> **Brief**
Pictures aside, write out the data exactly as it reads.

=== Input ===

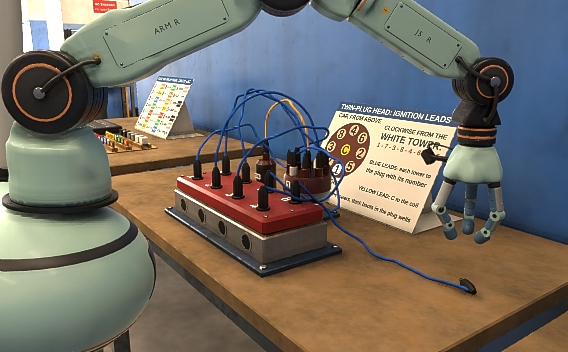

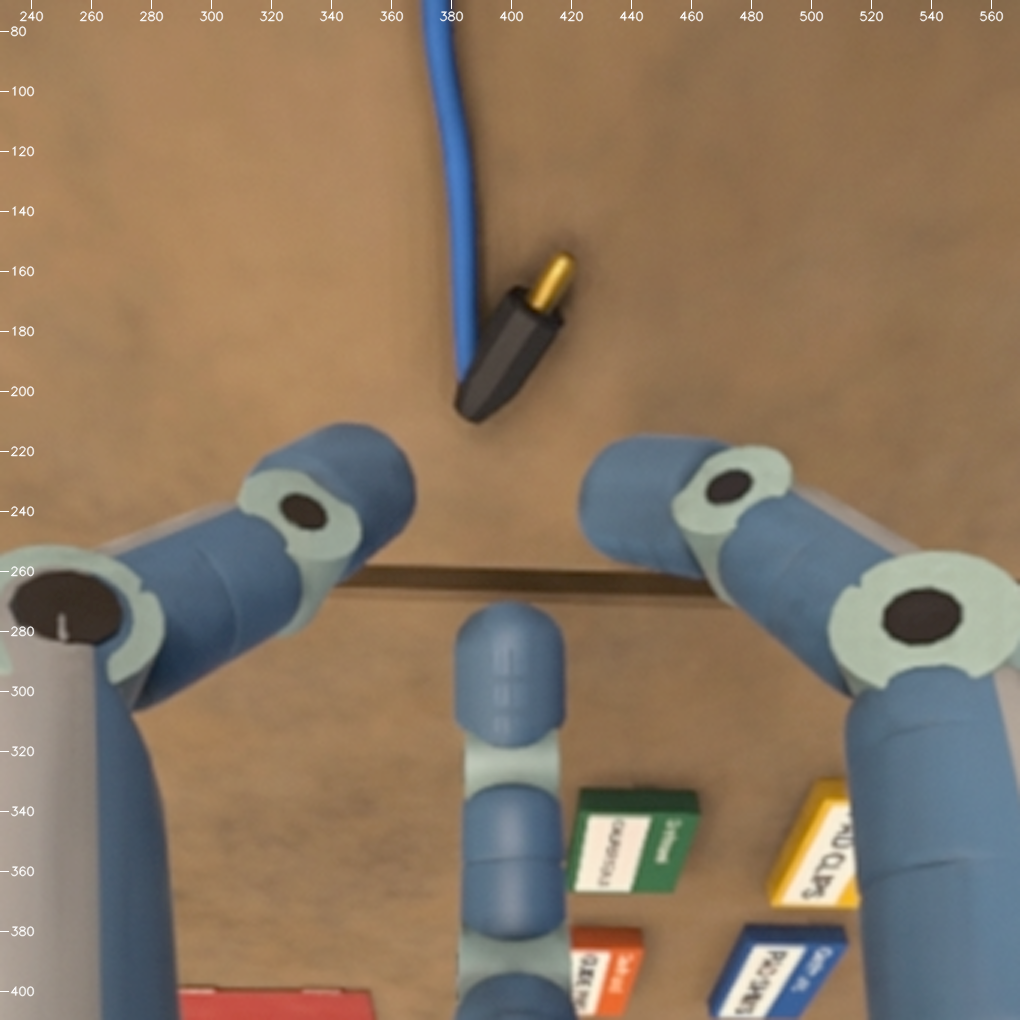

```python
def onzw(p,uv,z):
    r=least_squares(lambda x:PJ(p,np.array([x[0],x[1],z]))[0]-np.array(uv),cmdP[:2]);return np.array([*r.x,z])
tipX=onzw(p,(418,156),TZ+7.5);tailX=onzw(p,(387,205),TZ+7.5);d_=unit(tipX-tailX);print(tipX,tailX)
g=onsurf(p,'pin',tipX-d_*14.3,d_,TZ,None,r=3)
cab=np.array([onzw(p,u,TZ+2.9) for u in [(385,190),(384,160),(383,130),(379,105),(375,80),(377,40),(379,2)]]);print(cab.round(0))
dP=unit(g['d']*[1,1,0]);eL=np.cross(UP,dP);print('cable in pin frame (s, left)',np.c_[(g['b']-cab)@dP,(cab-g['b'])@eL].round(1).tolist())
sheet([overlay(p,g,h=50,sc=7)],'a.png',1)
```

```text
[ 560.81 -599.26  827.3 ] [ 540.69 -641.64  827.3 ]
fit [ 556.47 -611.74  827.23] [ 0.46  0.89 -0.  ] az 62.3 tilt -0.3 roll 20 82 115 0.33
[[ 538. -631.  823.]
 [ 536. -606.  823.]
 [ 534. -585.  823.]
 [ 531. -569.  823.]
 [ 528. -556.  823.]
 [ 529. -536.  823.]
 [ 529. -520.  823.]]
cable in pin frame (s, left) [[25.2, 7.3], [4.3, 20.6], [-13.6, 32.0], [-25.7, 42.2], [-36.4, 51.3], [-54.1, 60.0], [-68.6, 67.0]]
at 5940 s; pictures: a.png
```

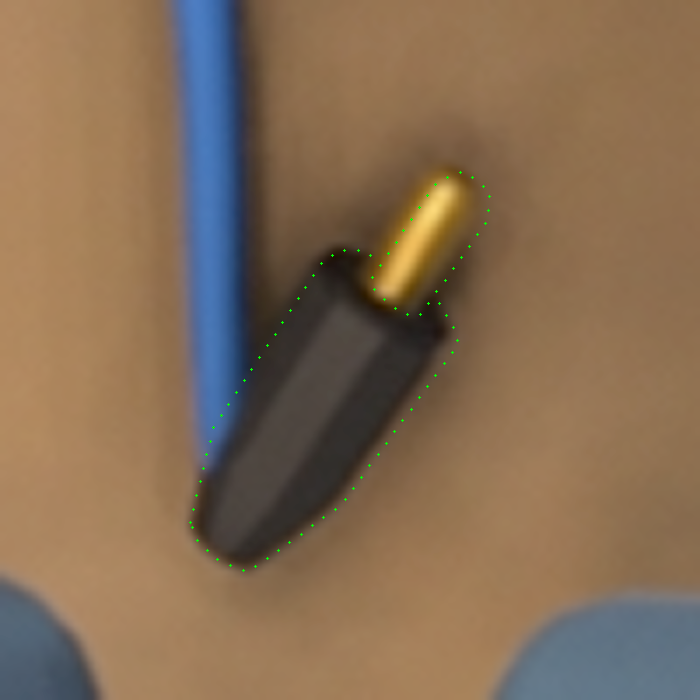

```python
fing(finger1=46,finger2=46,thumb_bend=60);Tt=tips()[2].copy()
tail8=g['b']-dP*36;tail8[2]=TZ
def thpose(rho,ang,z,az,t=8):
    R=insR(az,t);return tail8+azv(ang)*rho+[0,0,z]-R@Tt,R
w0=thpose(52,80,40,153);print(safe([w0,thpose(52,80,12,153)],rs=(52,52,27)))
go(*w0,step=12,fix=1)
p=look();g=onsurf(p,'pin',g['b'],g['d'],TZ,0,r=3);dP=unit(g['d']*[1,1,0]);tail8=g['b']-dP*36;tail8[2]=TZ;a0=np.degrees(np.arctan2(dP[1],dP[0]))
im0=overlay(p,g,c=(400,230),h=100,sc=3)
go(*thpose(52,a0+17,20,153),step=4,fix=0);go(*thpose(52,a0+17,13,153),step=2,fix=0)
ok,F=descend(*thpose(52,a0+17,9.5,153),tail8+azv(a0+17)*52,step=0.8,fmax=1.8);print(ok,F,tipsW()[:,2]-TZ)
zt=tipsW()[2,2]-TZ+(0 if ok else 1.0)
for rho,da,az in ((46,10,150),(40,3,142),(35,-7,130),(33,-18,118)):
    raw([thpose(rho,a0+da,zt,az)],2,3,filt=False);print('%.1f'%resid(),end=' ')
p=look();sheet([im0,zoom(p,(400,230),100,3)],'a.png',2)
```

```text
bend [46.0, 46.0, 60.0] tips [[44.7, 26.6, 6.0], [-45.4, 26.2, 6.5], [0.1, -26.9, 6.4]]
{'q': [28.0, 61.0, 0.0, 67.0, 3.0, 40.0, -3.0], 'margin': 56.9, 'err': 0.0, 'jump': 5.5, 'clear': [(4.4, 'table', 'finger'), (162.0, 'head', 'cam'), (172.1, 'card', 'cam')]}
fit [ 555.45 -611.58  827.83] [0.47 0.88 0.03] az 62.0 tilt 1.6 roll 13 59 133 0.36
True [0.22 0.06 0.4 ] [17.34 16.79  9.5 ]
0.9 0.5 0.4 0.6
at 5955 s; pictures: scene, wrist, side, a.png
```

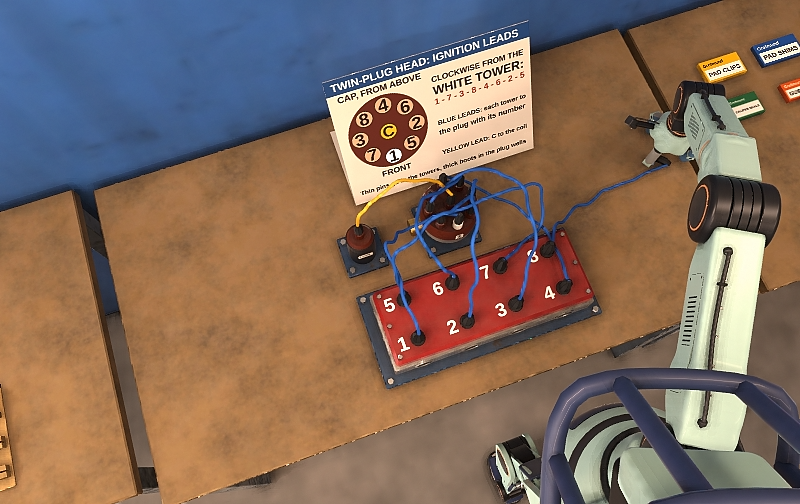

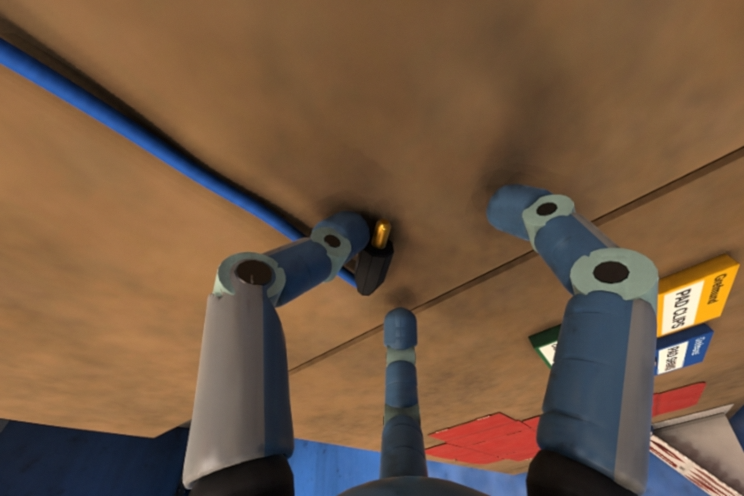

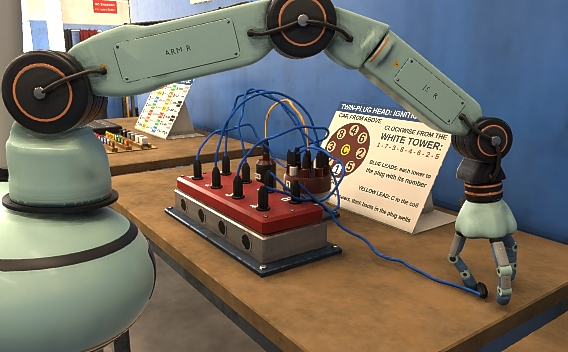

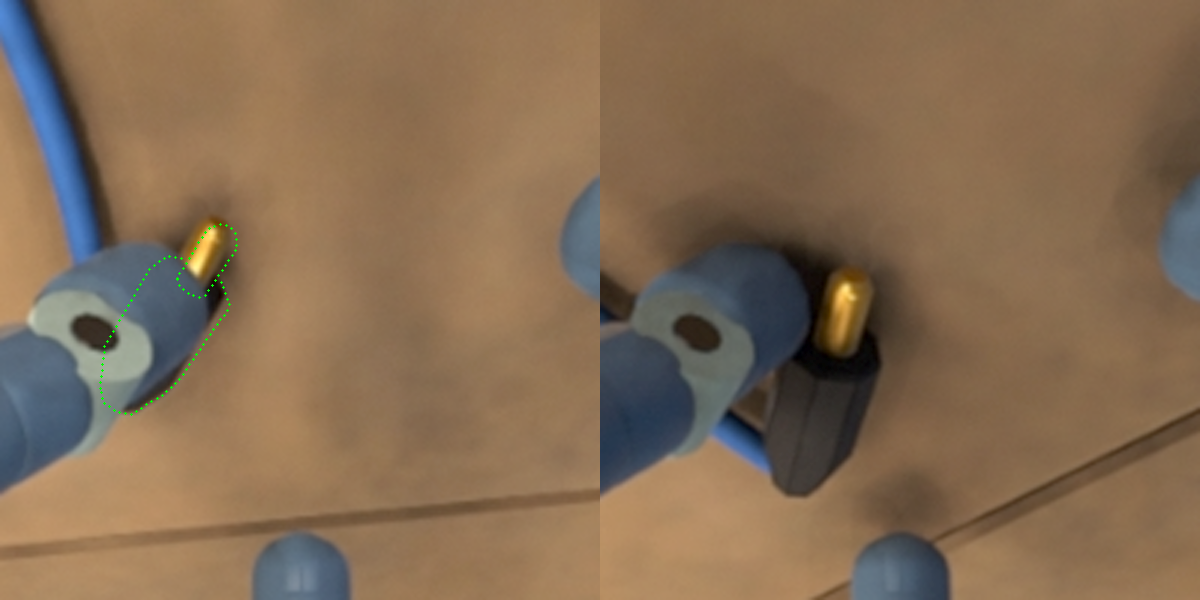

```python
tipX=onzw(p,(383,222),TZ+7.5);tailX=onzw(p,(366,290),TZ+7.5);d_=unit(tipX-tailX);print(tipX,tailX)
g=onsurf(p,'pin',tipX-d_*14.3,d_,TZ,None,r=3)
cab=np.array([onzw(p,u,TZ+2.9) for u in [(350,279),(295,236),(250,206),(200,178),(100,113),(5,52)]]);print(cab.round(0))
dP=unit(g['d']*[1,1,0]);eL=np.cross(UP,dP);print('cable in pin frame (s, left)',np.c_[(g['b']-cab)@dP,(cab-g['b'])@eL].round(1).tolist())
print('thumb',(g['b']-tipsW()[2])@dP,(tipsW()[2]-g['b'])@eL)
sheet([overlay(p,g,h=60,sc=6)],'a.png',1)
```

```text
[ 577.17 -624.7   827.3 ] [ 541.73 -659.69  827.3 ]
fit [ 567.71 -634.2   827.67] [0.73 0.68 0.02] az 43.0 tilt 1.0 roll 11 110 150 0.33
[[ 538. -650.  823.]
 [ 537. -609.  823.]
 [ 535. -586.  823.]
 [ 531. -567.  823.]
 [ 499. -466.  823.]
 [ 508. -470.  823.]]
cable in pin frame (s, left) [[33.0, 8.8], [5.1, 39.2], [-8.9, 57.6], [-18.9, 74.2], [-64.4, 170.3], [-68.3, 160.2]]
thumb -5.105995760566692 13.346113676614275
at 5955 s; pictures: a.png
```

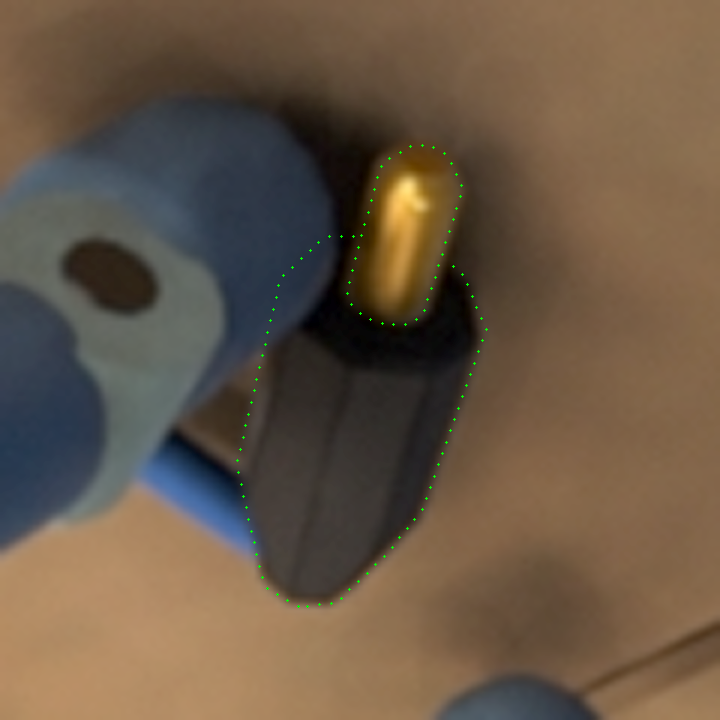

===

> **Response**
```python
def onzw(p,uv,z):
    r=least_squares(lambda x:PJ(p,np.array([x[0],x[1],z]))[0]-np.array(uv),cmdP[:2]);return np.array([*r.x,z])
tipX=onzw(p,(418,156),TZ+7.5);tailX=onzw(p,(387,205),TZ+7.5);d_=unit(tipX-tailX);print(tipX,tailX)
g=onsurf(p,'pin',tipX-d_*14.3,d_,TZ,None,r=3)
cab=np.array([onzw(p,u,TZ+2.9) for u in [(385,190),(384,160),(383,130),(379,105),(375,80),(377,40),(379,2)]]);print(cab.round(0))
dP=unit(g['d']*[1,1,0]);eL=np.cross(UP,dP);print('cable in pin frame (s, left)',np.c_[(g['b']-cab)@dP,(cab-g['b'])@eL].round(1).tolist())
sheet([overlay(p,g,h=50,sc=7)],'a.png',1)
```

```text
[ 560.81 -599.26  827.3 ] [ 540.69 -641.64  827.3 ]
fit [ 556.47 -611.74  827.23] [ 0.46  0.89 -0.  ] az 62.3 tilt -0.3 roll 20 82 115 0.33
[[ 538. -631.  823.]
 [ 536. -606.  823.]
 [ 534. -585.  823.]
 [ 531. -569.  823.]
 [ 528. -556.  823.]
 [ 529. -536.  823.]
 [ 529. -520.  823.]]
cable in pin frame (s, left) [[25.2, 7.3], [4.3, 20.6], [-13.6, 32.0], [-25.7, 42.2], [-36.4, 51.3], [-54.1, 60.0], [-68.6, 67.0]]
at 5940 s; pictures: a.png
```


```python
fing(finger1=46,finger2=46,thumb_bend=60);Tt=tips()[2].copy()
tail8=g['b']-dP*36;tail8[2]=TZ
def thpose(rho,ang,z,az,t=8):
    R=insR(az,t);return tail8+azv(ang)*rho+[0,0,z]-R@Tt,R
w0=thpose(52,80,40,153);print(safe([w0,thpose(52,80,12,153)],rs=(52,52,27)))
go(*w0,step=12,fix=1)
p=look();g=onsurf(p,'pin',g['b'],g['d'],TZ,0,r=3);dP=unit(g['d']*[1,1,0]);tail8=g['b']-dP*36;tail8[2]=TZ;a0=np.degrees(np.arctan2(dP[1],dP[0]))
im0=overlay(p,g,c=(400,230),h=100,sc=3)
go(*thpose(52,a0+17,20,153),step=4,fix=0);go(*thpose(52,a0+17,13,153),step=2,fix=0)
ok,F=descend(*thpose(52,a0+17,9.5,153),tail8+azv(a0+17)*52,step=0.8,fmax=1.8);print(ok,F,tipsW()[:,2]-TZ)
zt=tipsW()[2,2]-TZ+(0 if ok else 1.0)
for rho,da,az in ((46,10,150),(40,3,142),(35,-7,130),(33,-18,118)):
    raw([thpose(rho,a0+da,zt,az)],2,3,filt=False);print('%.1f'%resid(),end=' ')
p=look();sheet([im0,zoom(p,(400,230),100,3)],'a.png',2)
```

```text
bend [46.0, 46.0, 60.0] tips [[44.7, 26.6, 6.0], [-45.4, 26.2, 6.5], [0.1, -26.9, 6.4]]
{'q': [28.0, 61.0, 0.0, 67.0, 3.0, 40.0, -3.0], 'margin': 56.9, 'err': 0.0, 'jump': 5.5, 'clear': [(4.4, 'table', 'finger'), (162.0, 'head', 'cam'), (172.1, 'card', 'cam')]}
fit [ 555.45 -611.58  827.83] [0.47 0.88 0.03] az 62.0 tilt 1.6 roll 13 59 133 0.36
True [0.22 0.06 0.4 ] [17.34 16.79  9.5 ]
0.9 0.5 0.4 0.6
at 5955 s; pictures: scene, wrist, side, a.png
```





```python
tipX=onzw(p,(383,222),TZ+7.5);tailX=onzw(p,(366,290),TZ+7.5);d_=unit(tipX-tailX);print(tipX,tailX)
g=onsurf(p,'pin',tipX-d_*14.3,d_,TZ,None,r=3)
cab=np.array([onzw(p,u,TZ+2.9) for u in [(350,279),(295,236),(250,206),(200,178),(100,113),(5,52)]]);print(cab.round(0))
dP=unit(g['d']*[1,1,0]);eL=np.cross(UP,dP);print('cable in pin frame (s, left)',np.c_[(g['b']-cab)@dP,(cab-g['b'])@eL].round(1).tolist())
print('thumb',(g['b']-tipsW()[2])@dP,(tipsW()[2]-g['b'])@eL)
sheet([overlay(p,g,h=60,sc=6)],'a.png',1)
```

```text
[ 577.17 -624.7   827.3 ] [ 541.73 -659.69  827.3 ]
fit [ 567.71 -634.2   827.67] [0.73 0.68 0.02] az 43.0 tilt 1.0 roll 11 110 150 0.33
[[ 538. -650.  823.]
 [ 537. -609.  823.]
 [ 535. -586.  823.]
 [ 531. -567.  823.]
 [ 499. -466.  823.]
 [ 508. -470.  823.]]
cable in pin frame (s, left) [[33.0, 8.8], [5.1, 39.2], [-8.9, 57.6], [-18.9, 74.2], [-64.4, 170.3], [-68.3, 160.2]]
thumb -5.105995760566692 13.346113676614275
at 5955 s; pictures: a.png
```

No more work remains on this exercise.